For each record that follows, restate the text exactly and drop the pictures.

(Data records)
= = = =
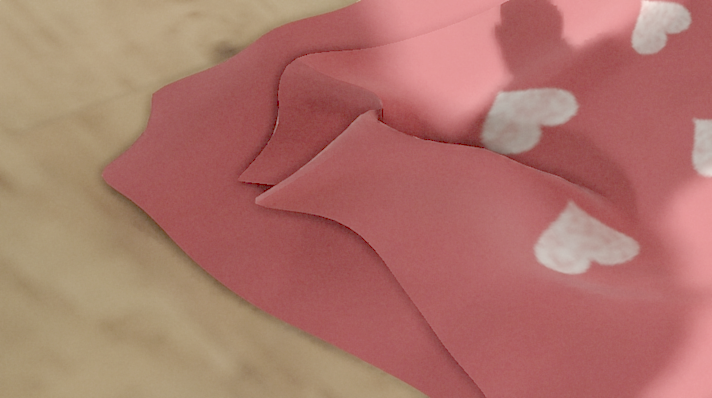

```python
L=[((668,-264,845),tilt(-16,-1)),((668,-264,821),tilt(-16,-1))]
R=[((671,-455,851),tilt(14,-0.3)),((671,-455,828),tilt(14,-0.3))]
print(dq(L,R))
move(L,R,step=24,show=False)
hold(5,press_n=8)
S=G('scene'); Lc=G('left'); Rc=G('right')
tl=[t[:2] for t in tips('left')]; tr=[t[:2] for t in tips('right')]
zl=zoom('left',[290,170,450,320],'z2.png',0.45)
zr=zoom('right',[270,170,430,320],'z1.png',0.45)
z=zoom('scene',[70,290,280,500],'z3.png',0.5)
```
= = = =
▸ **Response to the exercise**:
```python
L=[((668,-264,845),tilt(-16,-1)),((668,-264,821),tilt(-16,-1))]
R=[((671,-455,851),tilt(14,-0.3)),((671,-455,828),tilt(14,-0.3))]
print(dq(L,R))
move(L,R,step=24,show=False)
hold(5,press_n=8)
S=G('scene'); Lc=G('left'); Rc=G('right')
tl=[t[:2] for t in tips('left')]; tr=[t[:2] for t in tips('right')]
zl=zoom('left',[290,170,450,320],'z2.png',0.45)
zr=zoom('right',[270,170,430,320],'z1.png',0.45)
z=zoom('scene',[70,290,280,500],'z3.png',0.5)
```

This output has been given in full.